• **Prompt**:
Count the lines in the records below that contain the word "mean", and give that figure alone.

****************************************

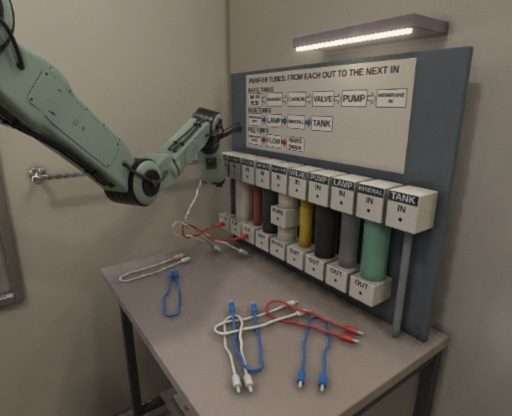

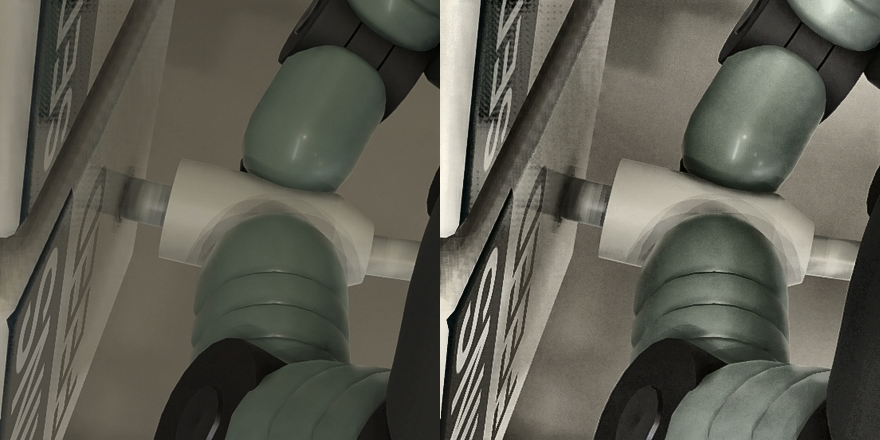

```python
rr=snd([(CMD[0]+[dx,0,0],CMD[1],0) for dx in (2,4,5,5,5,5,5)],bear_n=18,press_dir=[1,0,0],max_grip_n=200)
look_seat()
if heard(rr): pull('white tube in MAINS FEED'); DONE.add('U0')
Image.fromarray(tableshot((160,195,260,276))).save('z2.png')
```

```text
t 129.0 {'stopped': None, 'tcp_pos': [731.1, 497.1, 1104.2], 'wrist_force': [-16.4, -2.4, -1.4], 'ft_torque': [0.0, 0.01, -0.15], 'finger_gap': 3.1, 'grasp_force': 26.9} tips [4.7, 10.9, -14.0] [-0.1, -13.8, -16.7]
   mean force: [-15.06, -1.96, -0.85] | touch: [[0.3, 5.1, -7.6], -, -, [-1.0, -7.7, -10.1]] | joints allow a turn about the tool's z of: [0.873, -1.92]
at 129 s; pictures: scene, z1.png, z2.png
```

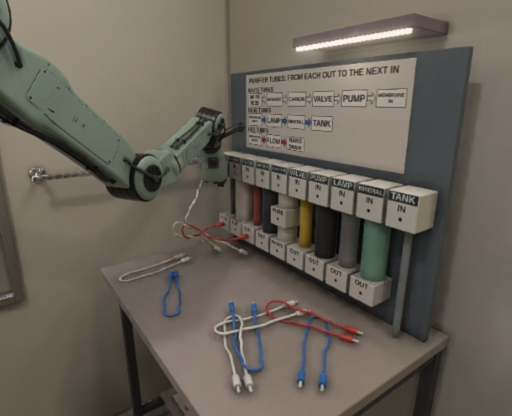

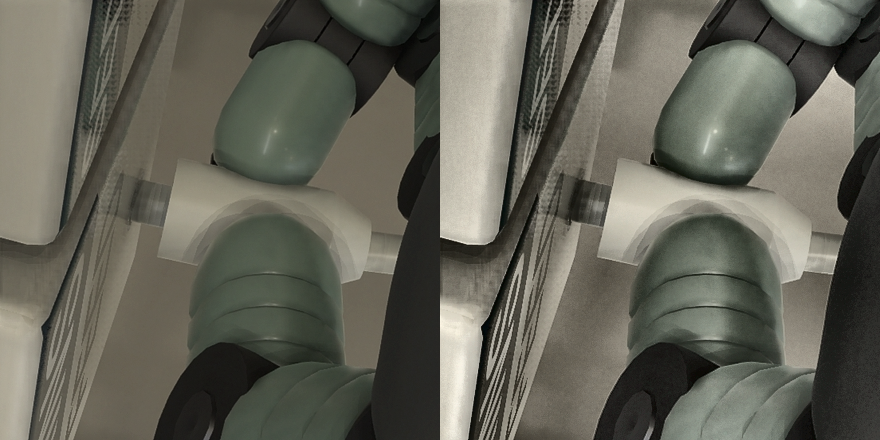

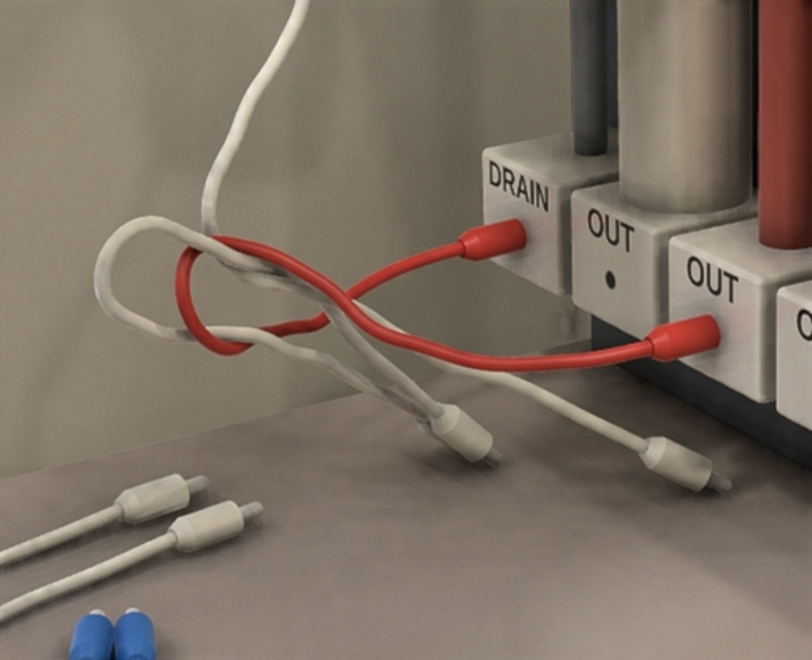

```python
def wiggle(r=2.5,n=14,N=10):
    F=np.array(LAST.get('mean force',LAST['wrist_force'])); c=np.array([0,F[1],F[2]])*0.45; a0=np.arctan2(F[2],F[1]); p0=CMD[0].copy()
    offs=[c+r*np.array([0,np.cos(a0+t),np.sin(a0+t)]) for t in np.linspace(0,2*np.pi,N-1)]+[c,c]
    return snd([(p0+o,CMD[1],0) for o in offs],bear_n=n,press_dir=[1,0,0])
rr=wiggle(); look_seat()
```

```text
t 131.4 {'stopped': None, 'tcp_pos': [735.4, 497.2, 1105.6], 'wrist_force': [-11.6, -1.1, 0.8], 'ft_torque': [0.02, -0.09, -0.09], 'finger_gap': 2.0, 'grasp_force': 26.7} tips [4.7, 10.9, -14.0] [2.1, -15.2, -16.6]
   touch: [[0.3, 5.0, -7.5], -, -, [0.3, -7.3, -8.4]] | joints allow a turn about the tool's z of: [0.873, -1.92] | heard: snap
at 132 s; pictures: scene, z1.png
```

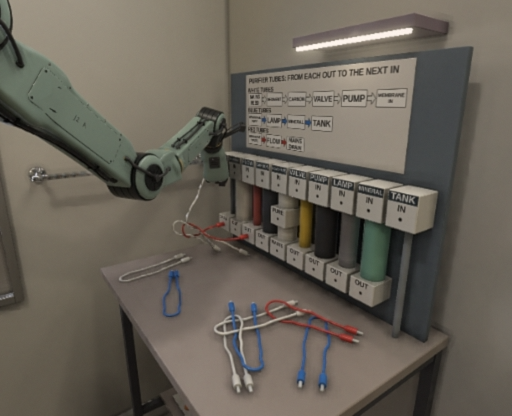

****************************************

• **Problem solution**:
2